Evelyn Hancock v. City of Oklahoma City, a Municipal Corporation

857 F.2d 1394, 12 Fed. R. Serv. 3d 1029, 1988 U.S. App. LEXIS 13023, 47 Empl. Prac. Dec. (CCH) 38,332, 59 Fair Empl. Prac. Cas. (BNA) 1848, 1988 WL 97877
CourtCourt of Appeals for the Tenth Circuit
DecidedSeptember 23, 1988
Docket87-1232
StatusPublished
Cited by230 cases

This text of 857 F.2d 1394 (Evelyn Hancock v. City of Oklahoma City, a Municipal Corporation) is published on Counsel Stack Legal Research, covering Court of Appeals for the Tenth Circuit primary law. Counsel Stack provides free access to over 12 million legal documents including statutes, case law, regulations, and constitutions.

Bluebook
Evelyn Hancock v. City of Oklahoma City, a Municipal Corporation, 857 F.2d 1394, 12 Fed. R. Serv. 3d 1029, 1988 U.S. App. LEXIS 13023, 47 Empl. Prac. Dec. (CCH) 38,332, 59 Fair Empl. Prac. Cas. (BNA) 1848, 1988 WL 97877 (10th Cir. 1988).

Opinion

*1395 McWILLIAMS, Circuit Judge.

Evelyn Hancock, a former employee of the City of Oklahoma City, brought suit against the City in the United States District Court for the Western District of Oklahoma; seeking relief under Title VII of the Civil Rights Act of 1964, as amended, 42 U.S.C. § 2000e to 2000e-17 (1982), and also setting forth a pendant state claim based on Oklahoma’s Workers’ Compensation Law authorizing actions for wrongful retaliatory discharge. The City filed an answer and the case was set on a trial calendar.

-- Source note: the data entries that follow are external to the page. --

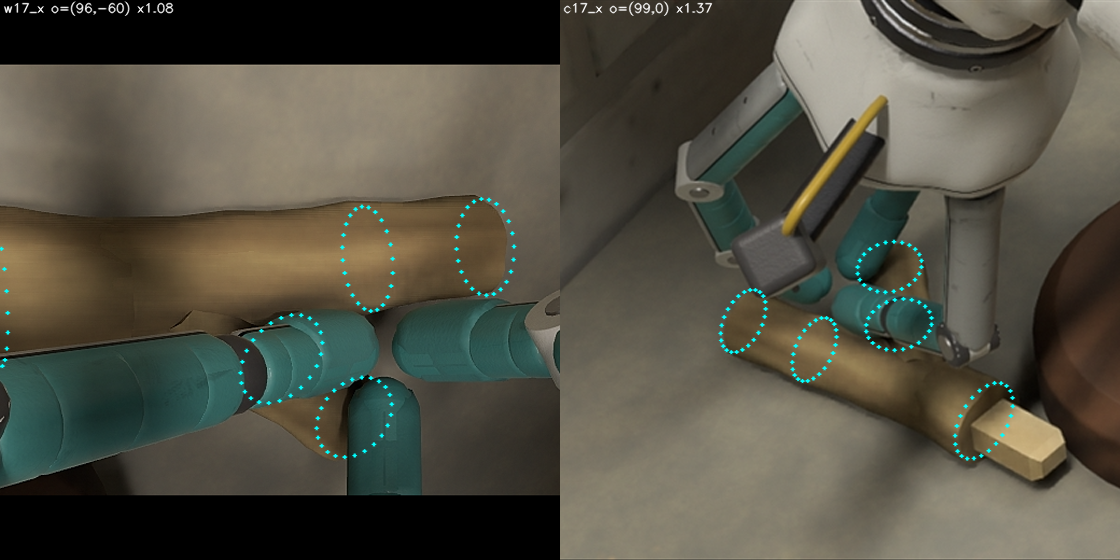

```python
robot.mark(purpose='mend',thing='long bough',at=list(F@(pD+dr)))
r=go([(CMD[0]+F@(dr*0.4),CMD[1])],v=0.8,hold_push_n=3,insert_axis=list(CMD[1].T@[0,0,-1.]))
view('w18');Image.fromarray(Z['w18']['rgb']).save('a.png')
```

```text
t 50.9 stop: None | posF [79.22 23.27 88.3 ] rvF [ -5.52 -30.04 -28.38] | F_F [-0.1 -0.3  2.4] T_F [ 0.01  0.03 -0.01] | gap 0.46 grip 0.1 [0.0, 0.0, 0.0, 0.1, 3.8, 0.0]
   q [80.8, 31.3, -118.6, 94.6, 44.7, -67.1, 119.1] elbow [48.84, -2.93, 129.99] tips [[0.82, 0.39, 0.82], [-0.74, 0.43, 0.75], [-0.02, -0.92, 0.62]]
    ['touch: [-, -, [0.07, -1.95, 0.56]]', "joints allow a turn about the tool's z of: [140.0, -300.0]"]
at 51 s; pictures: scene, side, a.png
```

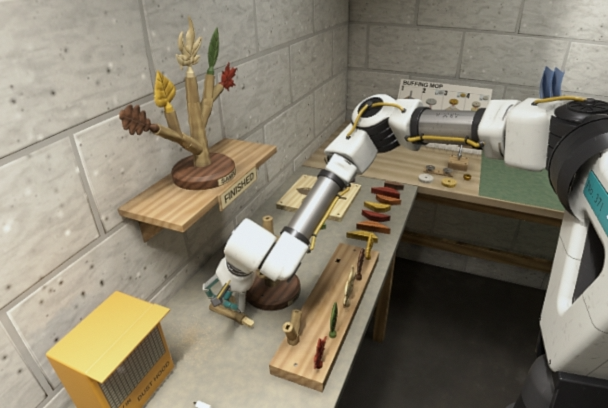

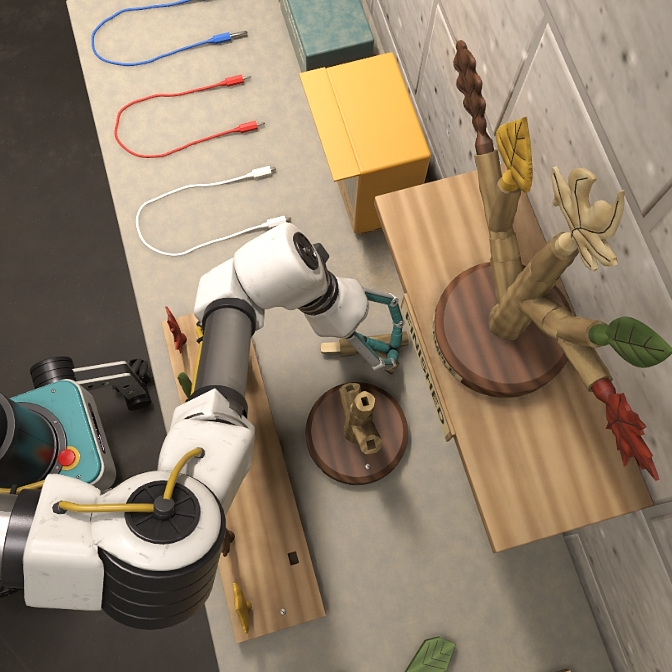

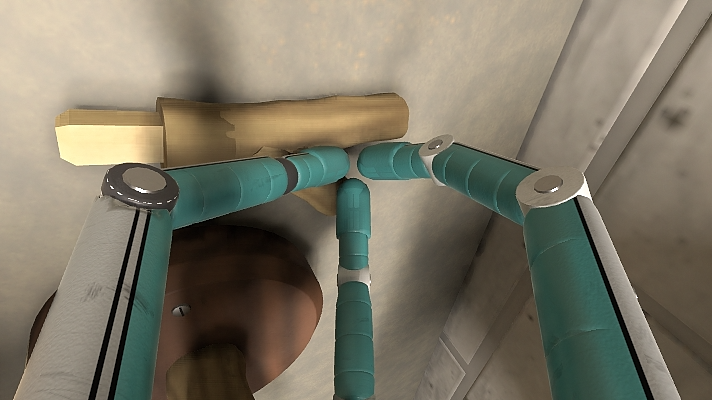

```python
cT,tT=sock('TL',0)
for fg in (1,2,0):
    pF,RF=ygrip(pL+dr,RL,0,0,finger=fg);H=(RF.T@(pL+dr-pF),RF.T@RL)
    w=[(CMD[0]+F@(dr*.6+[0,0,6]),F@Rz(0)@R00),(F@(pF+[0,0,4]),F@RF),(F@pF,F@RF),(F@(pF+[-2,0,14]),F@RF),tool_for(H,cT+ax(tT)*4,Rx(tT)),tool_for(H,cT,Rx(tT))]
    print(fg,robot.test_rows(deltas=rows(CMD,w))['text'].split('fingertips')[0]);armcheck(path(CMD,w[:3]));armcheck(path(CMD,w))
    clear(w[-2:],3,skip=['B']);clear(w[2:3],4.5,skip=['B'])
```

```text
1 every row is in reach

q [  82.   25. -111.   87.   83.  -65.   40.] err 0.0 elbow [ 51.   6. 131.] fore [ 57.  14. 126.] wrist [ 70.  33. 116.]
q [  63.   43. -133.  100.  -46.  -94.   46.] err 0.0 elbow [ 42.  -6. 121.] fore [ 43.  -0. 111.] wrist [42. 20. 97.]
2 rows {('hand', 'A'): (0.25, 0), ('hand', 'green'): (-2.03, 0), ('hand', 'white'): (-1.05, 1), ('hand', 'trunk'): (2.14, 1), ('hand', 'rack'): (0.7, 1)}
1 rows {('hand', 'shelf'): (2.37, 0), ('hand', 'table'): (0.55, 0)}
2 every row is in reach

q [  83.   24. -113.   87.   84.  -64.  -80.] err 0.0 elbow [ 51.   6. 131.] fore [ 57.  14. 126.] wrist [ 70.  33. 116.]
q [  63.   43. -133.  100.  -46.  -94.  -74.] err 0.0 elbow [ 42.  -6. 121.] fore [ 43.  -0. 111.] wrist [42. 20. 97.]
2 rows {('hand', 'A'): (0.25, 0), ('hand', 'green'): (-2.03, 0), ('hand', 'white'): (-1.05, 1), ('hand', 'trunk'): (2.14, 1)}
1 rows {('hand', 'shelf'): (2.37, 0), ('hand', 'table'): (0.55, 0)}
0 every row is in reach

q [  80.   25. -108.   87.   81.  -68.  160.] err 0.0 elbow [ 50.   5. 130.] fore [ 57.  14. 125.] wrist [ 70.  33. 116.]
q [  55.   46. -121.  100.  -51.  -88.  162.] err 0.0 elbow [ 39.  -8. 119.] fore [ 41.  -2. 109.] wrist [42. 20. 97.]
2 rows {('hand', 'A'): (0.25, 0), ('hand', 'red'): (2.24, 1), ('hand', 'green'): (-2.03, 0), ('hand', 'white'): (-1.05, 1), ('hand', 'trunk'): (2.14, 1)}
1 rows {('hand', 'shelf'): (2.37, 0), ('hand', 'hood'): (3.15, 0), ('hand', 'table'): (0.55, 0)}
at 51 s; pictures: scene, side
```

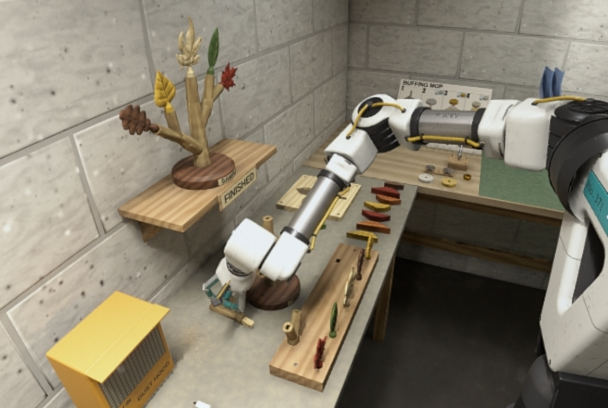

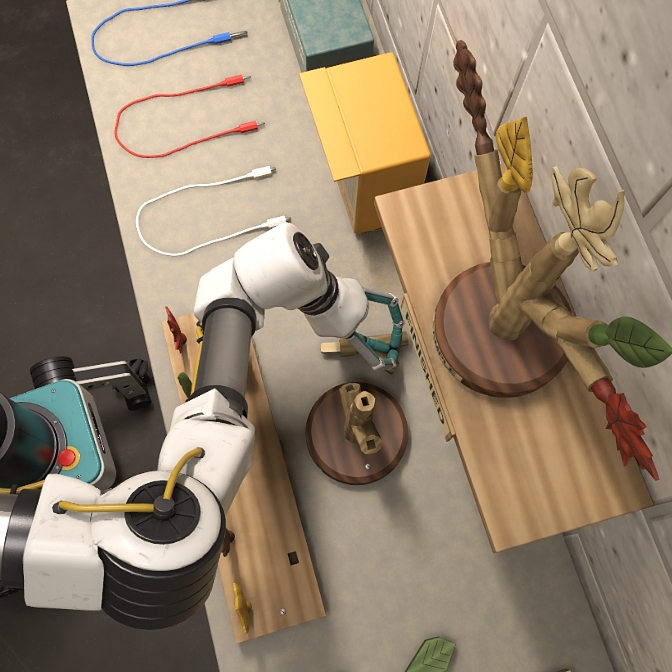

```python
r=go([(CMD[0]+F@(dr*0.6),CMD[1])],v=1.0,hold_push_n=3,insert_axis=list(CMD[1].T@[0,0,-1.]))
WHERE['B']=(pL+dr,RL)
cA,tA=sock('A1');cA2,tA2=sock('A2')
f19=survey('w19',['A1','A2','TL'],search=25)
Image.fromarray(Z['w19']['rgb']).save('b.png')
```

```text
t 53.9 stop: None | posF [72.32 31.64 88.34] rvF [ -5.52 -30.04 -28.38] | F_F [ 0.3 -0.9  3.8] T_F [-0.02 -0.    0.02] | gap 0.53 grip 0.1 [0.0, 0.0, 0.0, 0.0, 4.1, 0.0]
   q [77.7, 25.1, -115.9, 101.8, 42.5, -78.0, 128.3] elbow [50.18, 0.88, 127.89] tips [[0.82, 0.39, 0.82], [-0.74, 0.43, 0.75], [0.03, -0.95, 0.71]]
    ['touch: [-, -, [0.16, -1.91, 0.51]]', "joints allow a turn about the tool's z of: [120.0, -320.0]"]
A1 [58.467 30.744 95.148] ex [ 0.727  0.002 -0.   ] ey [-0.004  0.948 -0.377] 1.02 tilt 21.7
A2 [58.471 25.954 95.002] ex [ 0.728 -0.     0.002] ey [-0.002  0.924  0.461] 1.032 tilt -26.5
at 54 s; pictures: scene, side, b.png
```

By agreement of the parties, and the district court, December 22, 1986, was the deadline for filing all motions, motions in limine, proposed voir dire, requested jury instructions, and the like. By that date Hancock filed proposed voir dire, requested jury instructions, a trial brief, and proposed findings and conclusions in connection with her Title VII claims. On December 22, 1986, the City filed a motion in limine, proposed voir dire, requested jury instructions, motion to bifurcate AND a motion for summary judgment with a supporting brief.

On December 24, 1986, copies of all documents filed by the City with the court on December 22, 1986, were received in the law offices of Hancock’s counsel. Apparently there was no cover letter listing the documents thus filed with the district court, nor had counsel for the City otherwise advised Hancock’s counsel that a motion for summary judgment had been filed. Through mistake or oversight, the motion for summary judgment was not spotted by Hancock’s counsel, or employees in that office. And therein lies the root of our problem.

Local Court Rule 14(A) of the United States District Court for the Western District of Oklahoma provides that any motion not opposed within 15 days “shall be deemed confessed.” Local Rule 14(B) concerns summary judgment motions specifically, and the form of the supporting briefs and briefs in opposition thereto, and concludes by stating that material facts set forth in the statement of the movant shall be deemed admitted for the purposes of summary judgment “unless specifically controverted by the statement of the opposing party.”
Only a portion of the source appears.